Has there been a change since 2008? Recent research by Juan Montecino, a UMass-Amherst graduate student, and myself has identified some clear winners from the Fed’s QE policy. We found that the initial round of QE in 2009 did increase bank profits, especially among those large banks that held large quantities of toxic financial assets (Juan Antonio Montecino and Gerald Epstein, “Have Large Scale Asset Purchases Increased Bank Profits” ). But we found little evidence that these policies increased lending to businesses. In a related study (“The Political Economy of Quantitative Easing: Who Stood to Gain?”), Montecino and I studied the impact of the full period of QE on the expected profits of all sectors of the U.S. economy. We found once again that the large financial firms stood to gain from the policy; these were joined by companies in construction and autos. But the expected benefits from these policies faded for most sectors by the last round of QE in 2012-2013. This might explain why the Fed abandoned the policy soon thereafter.

So we have clear evidence that the big banks gained from the policy. But the impacts on wages and employment for the bulk of the population have been much more muted. Does this mean that a better policy would be to do as Paul, Paul and Perry propose? Doubtful. High interest rates and an inflexible monetary standard such as the “gold standard” would only bring us back to the days of costly credit, slow job growth, and new ways for lightly regulated Wall Street banks to crash the economy again.

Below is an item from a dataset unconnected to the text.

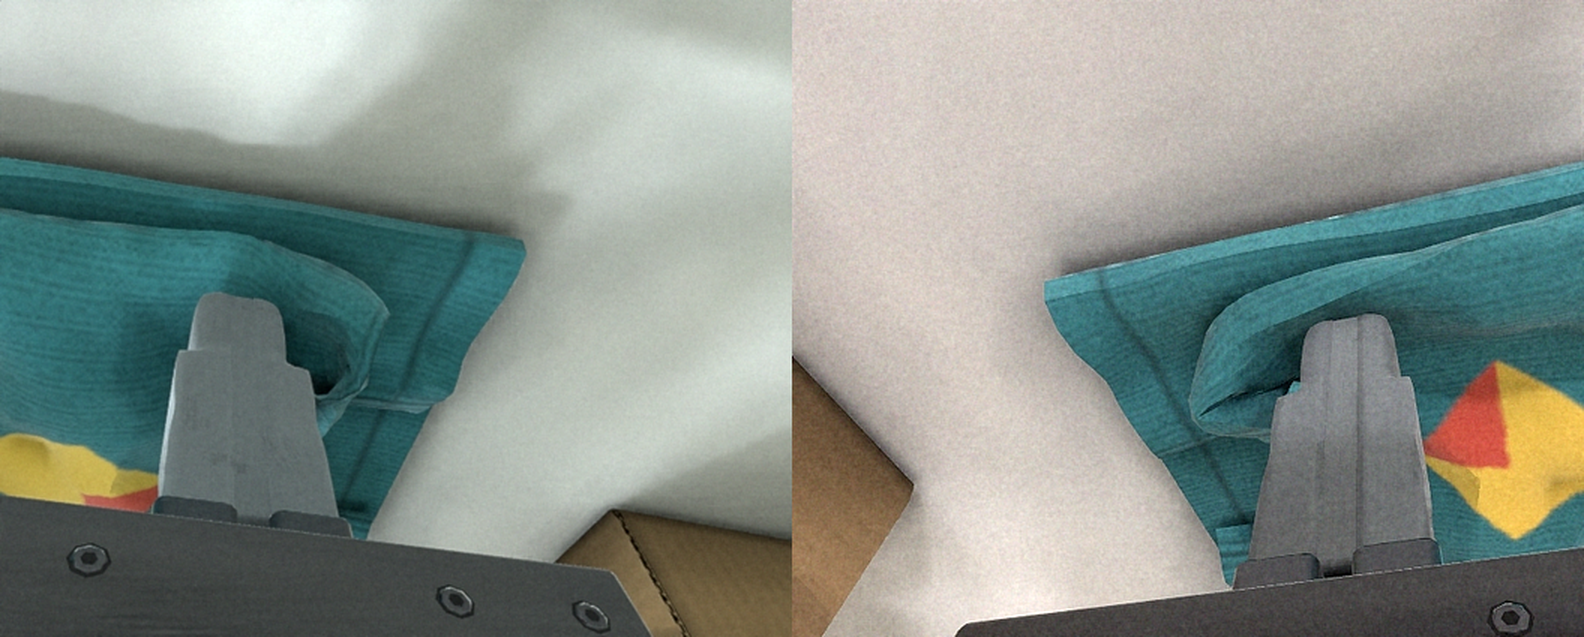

But at the same time, it is clear that current monetary and macro policy more generally is not working well for the bulk of the population. Until it does, political pressure will keep focusing on the Federal Reserve, as it should. But don’t forget the Wall Street banks and corporations that stand to gain from the Fed’s policies, and the missing-in-action fiscal policy that places way too much pressure and responsibility on the Fed.